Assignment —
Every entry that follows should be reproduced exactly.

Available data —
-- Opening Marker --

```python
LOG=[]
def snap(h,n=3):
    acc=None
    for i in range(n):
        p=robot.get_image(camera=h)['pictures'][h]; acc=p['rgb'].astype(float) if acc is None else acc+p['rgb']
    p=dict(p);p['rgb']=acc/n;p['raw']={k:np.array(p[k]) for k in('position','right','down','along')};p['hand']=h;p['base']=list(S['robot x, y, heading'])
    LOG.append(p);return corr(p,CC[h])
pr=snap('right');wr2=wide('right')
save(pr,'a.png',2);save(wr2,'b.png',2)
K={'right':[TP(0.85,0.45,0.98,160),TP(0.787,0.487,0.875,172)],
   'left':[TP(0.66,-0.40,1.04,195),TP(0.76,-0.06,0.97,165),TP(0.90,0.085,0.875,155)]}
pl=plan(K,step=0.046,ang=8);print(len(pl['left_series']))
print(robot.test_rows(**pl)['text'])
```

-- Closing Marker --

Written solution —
```python
LOG=[]
def snap(h,n=3):
    acc=None
    for i in range(n):
        p=robot.get_image(camera=h)['pictures'][h]; acc=p['rgb'].astype(float) if acc is None else acc+p['rgb']
    p=dict(p);p['rgb']=acc/n;p['raw']={k:np.array(p[k]) for k in('position','right','down','along')};p['hand']=h;p['base']=list(S['robot x, y, heading'])
    LOG.append(p);return corr(p,CC[h])
pr=snap('right');wr2=wide('right')
save(pr,'a.png',2);save(wr2,'b.png',2)
K={'right':[TP(0.85,0.45,0.98,160),TP(0.787,0.487,0.875,172)],
   'left':[TP(0.66,-0.40,1.04,195),TP(0.76,-0.06,0.97,165),TP(0.90,0.085,0.875,155)]}
pl=plan(K,step=0.046,ang=8);print(len(pl['left_series']))
print(robot.test_rows(**pl)['text'])
```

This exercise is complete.